3) More than one focal lesion on MRI that is at least 5 mm in size
These revised active MM criteria will not only increase the known prevalence of active MM but will also change the management guidelines and the ultimate clinical outcomes of the patients by facilitating earlier treatments. For an initial diagnostic workup for MM with history-taking and physical examination, IMWG recommends routine testing, such as complete blood counts with differentials, a chemistry panel including calcium and creatinine, serum protein electrophoresis, nephelometric quantitation of immunoglobulins, routine urinalysis, 24-hour urine collection for proteinuria, and quantification of both the urine M-component level and albuminuria [8].
As the bone disease is a principal feature of MM, bone imaging is essential for its diagnosis [13]. Extramedullary involvement is found in up to 10% of patients with MM at diagnosis, and commonly found sites include soft tissues surrounding the axial skeleton, lymph nodes, liver, kidney, airways, skin, and breast [14,15]. As the various bone imaging modalities have different characteristics and clinical utilities (Table 3), the IMWG established new guidelines in 2019 on the optimal use of various imaging methods, which are detailed below in a separate section.

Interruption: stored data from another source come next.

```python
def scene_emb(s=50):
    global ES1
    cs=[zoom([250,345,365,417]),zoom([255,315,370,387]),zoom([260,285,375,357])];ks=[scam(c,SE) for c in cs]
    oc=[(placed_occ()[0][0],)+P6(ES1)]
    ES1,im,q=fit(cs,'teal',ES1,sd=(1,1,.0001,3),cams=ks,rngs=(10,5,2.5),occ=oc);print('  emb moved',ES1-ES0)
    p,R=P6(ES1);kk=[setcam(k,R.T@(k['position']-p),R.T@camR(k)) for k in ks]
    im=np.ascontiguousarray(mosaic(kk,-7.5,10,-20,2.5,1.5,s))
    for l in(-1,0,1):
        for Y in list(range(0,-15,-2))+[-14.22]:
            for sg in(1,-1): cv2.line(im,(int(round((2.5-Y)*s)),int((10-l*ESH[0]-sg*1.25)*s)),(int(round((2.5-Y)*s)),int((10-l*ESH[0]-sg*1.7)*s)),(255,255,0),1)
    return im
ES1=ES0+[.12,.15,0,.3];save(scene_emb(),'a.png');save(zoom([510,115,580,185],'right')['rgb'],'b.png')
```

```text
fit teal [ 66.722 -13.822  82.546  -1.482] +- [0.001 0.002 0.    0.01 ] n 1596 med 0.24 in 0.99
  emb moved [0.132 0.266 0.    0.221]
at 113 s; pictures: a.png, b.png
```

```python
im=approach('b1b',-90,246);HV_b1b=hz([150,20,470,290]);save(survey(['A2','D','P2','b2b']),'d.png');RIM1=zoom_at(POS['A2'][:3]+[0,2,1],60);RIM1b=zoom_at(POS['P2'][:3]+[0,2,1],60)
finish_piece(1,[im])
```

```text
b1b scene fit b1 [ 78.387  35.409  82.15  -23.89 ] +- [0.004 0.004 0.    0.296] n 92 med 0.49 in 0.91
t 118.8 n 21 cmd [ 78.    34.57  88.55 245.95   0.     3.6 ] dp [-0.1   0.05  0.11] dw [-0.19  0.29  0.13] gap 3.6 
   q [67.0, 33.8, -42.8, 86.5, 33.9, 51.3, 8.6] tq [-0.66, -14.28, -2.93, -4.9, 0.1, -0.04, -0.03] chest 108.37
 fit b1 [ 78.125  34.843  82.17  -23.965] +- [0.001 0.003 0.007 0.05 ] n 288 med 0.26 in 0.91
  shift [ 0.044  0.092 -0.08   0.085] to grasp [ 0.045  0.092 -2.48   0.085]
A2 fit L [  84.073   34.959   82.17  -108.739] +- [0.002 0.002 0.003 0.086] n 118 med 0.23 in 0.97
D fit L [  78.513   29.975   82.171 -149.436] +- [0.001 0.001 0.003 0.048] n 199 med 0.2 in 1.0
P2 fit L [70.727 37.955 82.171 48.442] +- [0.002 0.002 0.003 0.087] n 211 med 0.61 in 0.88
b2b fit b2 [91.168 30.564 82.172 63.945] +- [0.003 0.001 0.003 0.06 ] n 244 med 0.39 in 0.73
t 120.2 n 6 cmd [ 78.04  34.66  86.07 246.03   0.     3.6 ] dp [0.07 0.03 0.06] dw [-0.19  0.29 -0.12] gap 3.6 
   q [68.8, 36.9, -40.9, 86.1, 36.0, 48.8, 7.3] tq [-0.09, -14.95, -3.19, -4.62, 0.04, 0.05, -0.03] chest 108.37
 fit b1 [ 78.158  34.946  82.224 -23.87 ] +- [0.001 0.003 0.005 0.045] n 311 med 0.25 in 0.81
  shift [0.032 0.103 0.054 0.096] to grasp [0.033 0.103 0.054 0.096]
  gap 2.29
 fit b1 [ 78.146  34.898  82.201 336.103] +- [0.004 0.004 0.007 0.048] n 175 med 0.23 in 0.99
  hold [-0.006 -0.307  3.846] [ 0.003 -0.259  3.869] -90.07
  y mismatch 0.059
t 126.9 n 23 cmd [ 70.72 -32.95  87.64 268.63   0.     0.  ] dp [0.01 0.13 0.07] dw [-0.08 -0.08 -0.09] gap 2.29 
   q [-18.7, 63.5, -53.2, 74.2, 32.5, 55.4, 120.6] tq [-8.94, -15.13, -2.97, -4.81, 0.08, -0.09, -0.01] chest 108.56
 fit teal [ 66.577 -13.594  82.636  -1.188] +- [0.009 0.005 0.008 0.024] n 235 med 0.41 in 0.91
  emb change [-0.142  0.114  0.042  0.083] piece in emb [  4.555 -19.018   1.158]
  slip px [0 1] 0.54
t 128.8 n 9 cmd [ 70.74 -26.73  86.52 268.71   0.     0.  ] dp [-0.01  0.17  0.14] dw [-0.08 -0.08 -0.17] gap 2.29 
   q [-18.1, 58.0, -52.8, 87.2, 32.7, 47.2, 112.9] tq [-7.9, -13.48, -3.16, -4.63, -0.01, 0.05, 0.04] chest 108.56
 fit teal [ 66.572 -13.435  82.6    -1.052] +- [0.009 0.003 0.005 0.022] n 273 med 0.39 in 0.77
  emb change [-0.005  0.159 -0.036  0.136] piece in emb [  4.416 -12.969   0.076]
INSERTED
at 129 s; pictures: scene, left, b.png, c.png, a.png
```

Table 3. Comparison of Imaging Modalities for Multiple Myeloma Evaluation.
Modality | Pros | Cons |
---|---|---|
CSS | Low cost | Poor sensitivity/low detection rates |
Easy accessibility | Detection of only advanced osteolytic disease when at least 30–50% of the trabecular bone is destroyed | |
Historic use/clinical validation | Long acquisition times | |
No evaluation of bone marrow | ||
Poor differentiation of malignant vs osteoporotic vertebral fractures | ||
Cannot positively assess response | ||
Observer dependence | ||
LDWBCT | Increased sensitivity for lytic disease | Radiation exposure |
3D information for biopsy, surgical or RT planning | Cannot positively assess treatment responses | |
Detection of extramedullary plasmacytoma | Higher cost than CSS | |
Rapid and comfortable scanning | Inability to assess for diffuse bone marrow infiltration disease or bone marrow lesions prior to bone destruction, especially in the cancellous bone of the spine and pelvis | |
Less cost than PET/CT and WBMRI | ||
WBMRI | No radiation | Higher cost than CSS |
Depicts diffuse and focal myeloma | Long acquisition time | |
Superior assessment of extramedullary disease and spinal cord compression | Patients with bone pain or an unstable status such as claustrophobia may not be able to endure the process | |
Number of lesions is prognostic | Some patients are excluded due to metal implants | |
Multiplanar information for biopsy, surgical or RT planning | Risk of nephrogenic systemic fibrosis when using contrast agent | |
PET/CT | Assess activity before and after treatment | Higher cost than CSS |
Extramedullary disease assessment | Long acquisition time | |
CT component can define lytic diseases | Radiation exposure | |
Novel information from alternate tracers | False-positive from inflammation | |
Poor spatial resolution |
CSS = complete skeletal survey, LDWBCT = low-dose whole-body CT, RT = radiation treatment, WBMRI = whole-body MRI, 3D = three-dimensional
Advances in the Treatment of MM
The complexity of MM management is such that assessments and treatment planning should be conducted in a stepwise and focused manner. Therapy should be initiated in patients with active or symptomatic MM. During the treatment workup process, it should also be decided whether the patient is eligible for autologous stem cell transplantation (ASCT). The treatment plans will need to differ in accordance with transplant eligibility. The first phase is induction therapy, which is the main treatment used to kill MM cells, with the goal of suppressing the disease as much as possible. In transplant-eligible patients, ASCT is performed, followed by consolidation therapy. Maintenance therapy should then be performed to prevent recurrence and stabilize the remaining tumor cells (Fig. 3) [16]. A notable recent change in the management of MM is that the line between transplant-ineligible and transplant-eligible patients has become less distinct [8,17]. Previously, most of the randomized studies for ASCT included patients younger than 65 years, and the decision on whether to conduct ASCT in patients older this age was controversial. However, survival outcomes in ‘elderly’ patients have improved since 2008 due to the development of novel treatment agents, and this has altered the concept that age should be considered when deciding on a combination of ASCT and novel-based regimens [8,17,18].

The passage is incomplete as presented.